Однажды принесла дорогую ручку с пером.
— Примите, мсье.
— Ты что, с ума сошла?
— Не бойся. Я ее сперла.
— Сперла?!
— Я все краду. А ты не знал?
— Все?!
— Не в лавках, конечно. В универмагах. Не могу удержаться. Да не переживай ты так.
— Вот еще. — Но я переживал. Стоял как столб с ручкой в руке. Она усмехнулась.
— Просто хобби.
— Посмотрим, как ты повеселишься, когда тебя засадят на полгода в Холлоуэй.
Она наливала себе виски.
— Твое здоровье. Ненавижу универмаги. И буржуев, но не всех, только англиков. Одним выстрелом двух зайцев. Да ладно, расслабься, выше нос. — Засунула ручку мне в карман. — Вот так. Ты похож на загнанного казуара.
— Дай-ка виски.
Взяв бутылку, я вспомнил, что и она «куплена». Посмотрел на Алисон — та кивнула.
Пока я наливал, она стояла рядом.
— Николас, знаешь, отчего ты так серьезно относишься ко всяким пустякам? Потому что ты к себе слишком серьезно относишься. — Одарив меня поддразнивающе-нежной улыбкой, ушла чистить картошку. И я подумал, что, сам того не желая, обидел ее; да и себя тоже.
Однажды во сне она кого-то звала.
— Кто такой Мишель? — спросил я наутро.
— Один человек, которого мне нужно забыть.
Об остальном она не умалчивала: о матери, англичанке по рождению, сдержанной, но деспотичной; об отце, начальнике станции, умершем от рака четыре года назад.
— Вот откуда мой глупый промежуточный выговор. Всякий раз, как открою рот, мама и папа начинают лаяться в моей глотке. Наверно, потому я и ненавижу Австралию, и люблю ее, там несчастна, а здесь тоскую по дому. Я не порю ерунду?

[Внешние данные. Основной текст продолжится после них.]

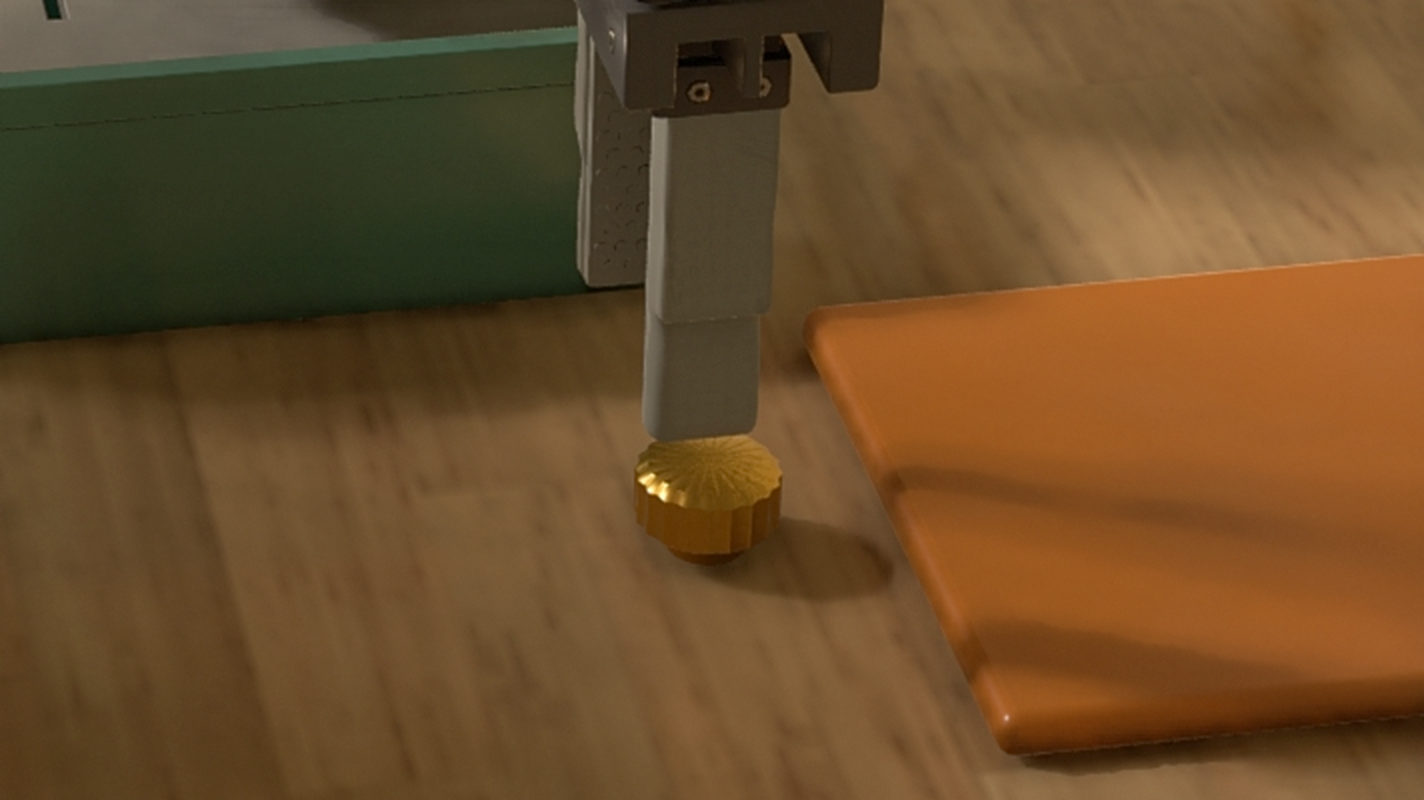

Она то и дело спрашивала, не порет ли ерунду.
— Раз я гостила у родственников в Уэльсе. У маминого брата. Господи Иисусе. Там и кенгуру бы запросил пощады.

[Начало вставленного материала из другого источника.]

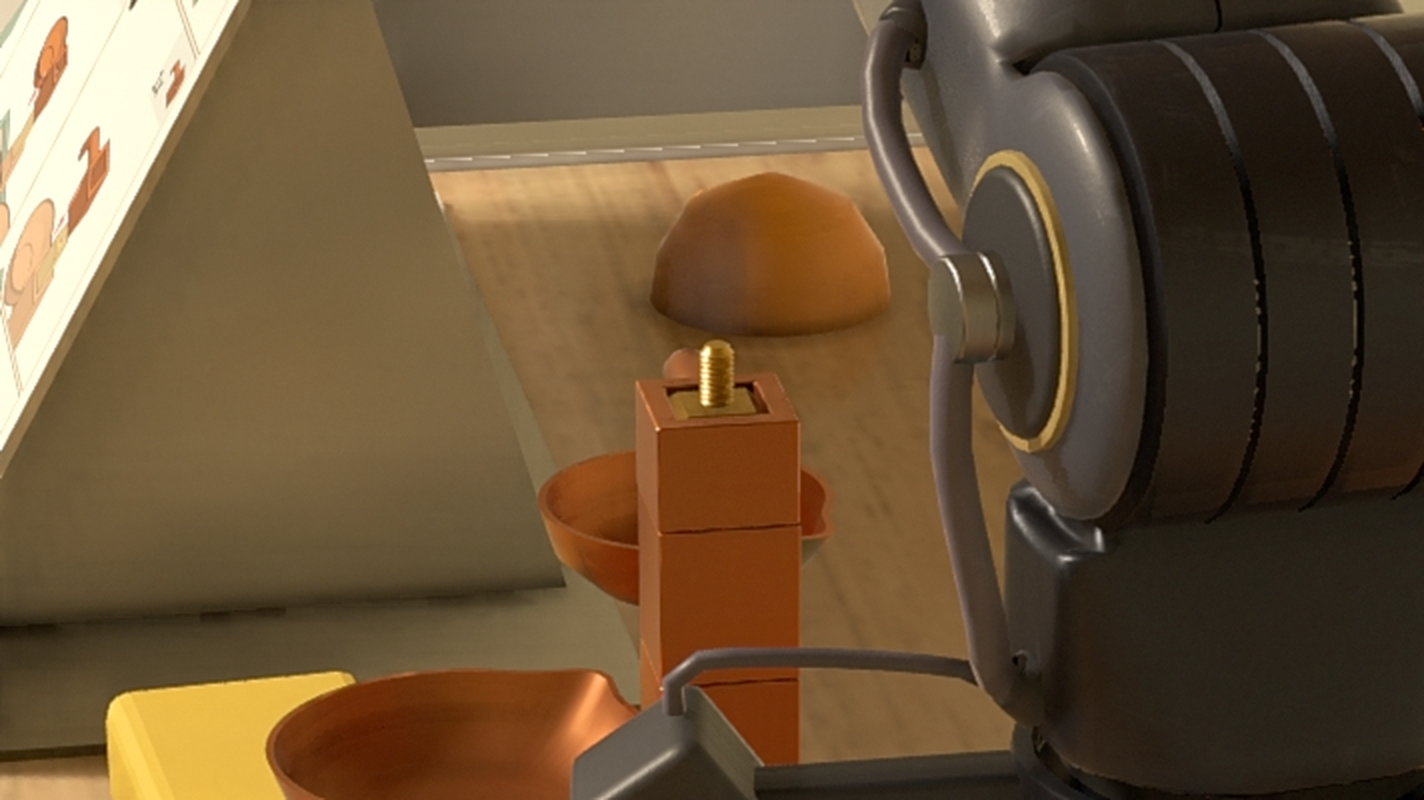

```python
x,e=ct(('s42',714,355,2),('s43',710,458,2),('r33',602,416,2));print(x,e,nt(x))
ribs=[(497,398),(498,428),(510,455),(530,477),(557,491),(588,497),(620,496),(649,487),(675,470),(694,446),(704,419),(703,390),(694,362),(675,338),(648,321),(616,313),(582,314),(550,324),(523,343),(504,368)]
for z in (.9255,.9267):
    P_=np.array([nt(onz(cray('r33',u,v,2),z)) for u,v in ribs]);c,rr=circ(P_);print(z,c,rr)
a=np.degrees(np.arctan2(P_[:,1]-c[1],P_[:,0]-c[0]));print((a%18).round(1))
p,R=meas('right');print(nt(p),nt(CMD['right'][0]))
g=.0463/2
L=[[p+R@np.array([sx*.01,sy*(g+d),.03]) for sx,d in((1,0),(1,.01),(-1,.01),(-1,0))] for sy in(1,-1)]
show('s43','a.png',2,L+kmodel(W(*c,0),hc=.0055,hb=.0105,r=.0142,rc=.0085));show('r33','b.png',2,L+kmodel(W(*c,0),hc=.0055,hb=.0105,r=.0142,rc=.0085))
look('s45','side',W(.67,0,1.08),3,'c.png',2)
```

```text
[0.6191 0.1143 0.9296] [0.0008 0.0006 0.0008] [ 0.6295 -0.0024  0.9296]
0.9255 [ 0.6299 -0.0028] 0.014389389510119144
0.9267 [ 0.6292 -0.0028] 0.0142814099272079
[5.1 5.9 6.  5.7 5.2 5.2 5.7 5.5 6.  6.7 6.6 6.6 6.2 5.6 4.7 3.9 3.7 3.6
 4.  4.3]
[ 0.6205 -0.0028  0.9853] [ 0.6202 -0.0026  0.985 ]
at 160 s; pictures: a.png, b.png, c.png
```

Правда, во мне ей нравились как раз чисто английские качества. Во многом оттого, что я был, как она говорила, «культурный». Пит «рыпел», стоило ей пойти в музей или на концерт. «Да неужели это интереснее выпивки?» — передразнивала она.
А как-то сказала:
— Знаешь, какой Пит клевый! Хоть и скотина. Я всегда понимаю, что ему надо, о чем он думает, что имеет в виду. А с тобой ничего не понимаю. Ты обижаешься, а я не пойму на что. Радуешься — а я не понимаю чему. Это оттого, что ты англичанин. Тебе мои проблемы незнакомы.
В Австралии она закончила среднюю школу и даже год изучала языки в Сиднейском университете. Но тут познакомилась с Питом, и «все усложнилось». Она сделала аборт и переехала в Англию.
— Он заставил тебя сделать аборт?
Она сидела у меня на коленях.
— Он так и не узнал.
— Так и не узнал?!
— Я не была уверена, его ли это ребенок.
— Ах, бедняжка.
— Если его — он был бы против. Если нет — не вынес бы. Так что выход один.
— А ты разве не…
— Нет, не хотела. Он бы только помешал. — Но, смягчившись, добавила: — Хотела, конечно.
— И до сих пор хочешь?
Помедлила, дернула плечом.
— Иногда.
Я не видел ее лица. Мы сидели молча, согревая друг друга, остро ощущая соприкосновение наших тел и все, что значил для обоих разговор о ребенке. В нашем возрасте не секс страшен — любовь.